We are all here on this earth living out our lives so that everyone else on earth can be doing the very same thing; we are the body for the Creator’s experience of who the Creator is.  We have the choice as a collective body of people to live in a state of unity and togetherness or to continue to believe we’re completely separate and an anomaly within the grand scheme of the universe.  The choice, like grace, is ours to realize or take for granted.
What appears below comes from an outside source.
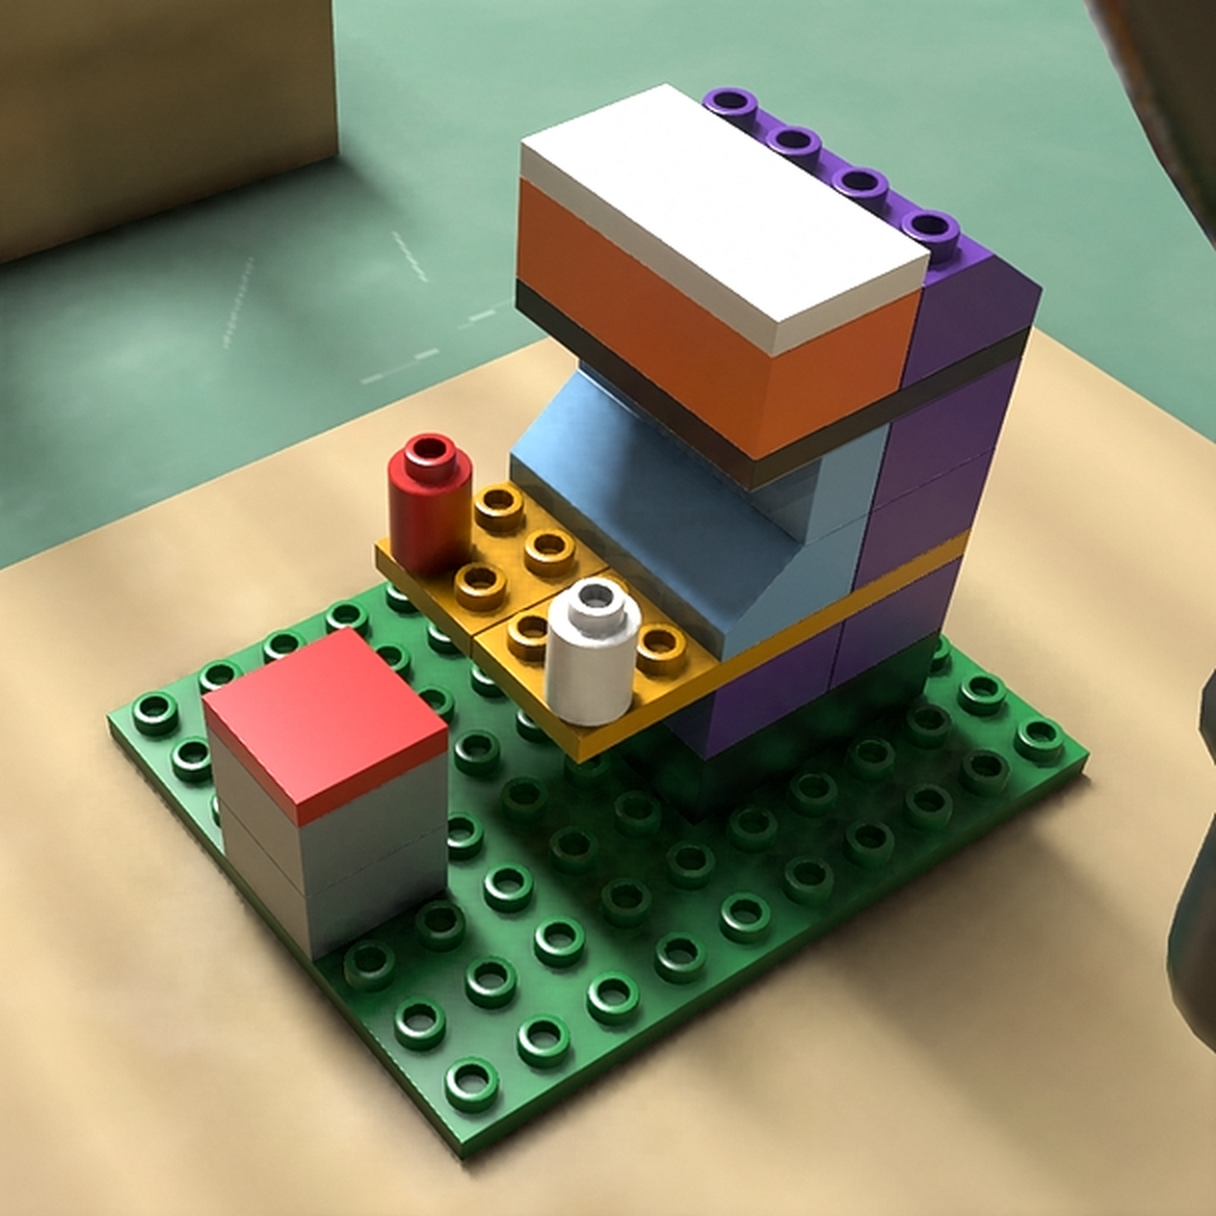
We can do amazing things if we choose to; if we choose to smile when we pass each other, if we choose not to promote war and famine, or if we decide to help a stranger in need as opposed to look the other way etc.  We alone have the choice to be who we want to be and the choice to make our life the life we want it to be, this is the very essence of the rest of this blog.  Choice is the meat of my writing here, and if we can understand that life is a choice then we can begin to understand that what has happened to us in our past can be seen as an opportunity and not a curse.

I plan on sharing with you the experiences of my life and why I believe they happened.  Hopefully by me sharing it can help someone better understand why their life has had to be the way it is.

I’ll be introducing you to a hand full of people who were part of my life and that taught me lessons along the way, which at the time I may not have picked up on but as an adult I can be thankful for.  Were it not for the men you’ll read about in these pages I would not be the person I am today, and if I was not the man I am today I would not be writing this book, and possibly someone out there would not benefit from my story. 
You see, we’re all connected whether we realize it or not, for my experiences will soon become your experiences, within these pages you’ll hear me do my best to explain the life I’ve lived, and from reading these pages you’ll be better equipped to understand that you have the power to open your eyes and achieve the success you desire, and that you have the love needed to be the change in the world you so desperately deserve.
My goal for this blog, my deepest wish for the reader, is that he or she upon finishing will be able to love themselves more and understand that it’s their choice how to move on with their life.  I want you, the reader, to be at a place of understanding that we’re all in this thing called life together, and that hope for a better life really is a choice left up for us to make or to not make. 


Please open your hearts and minds to the pages that will follow as I have opened mine for the words that will fill them.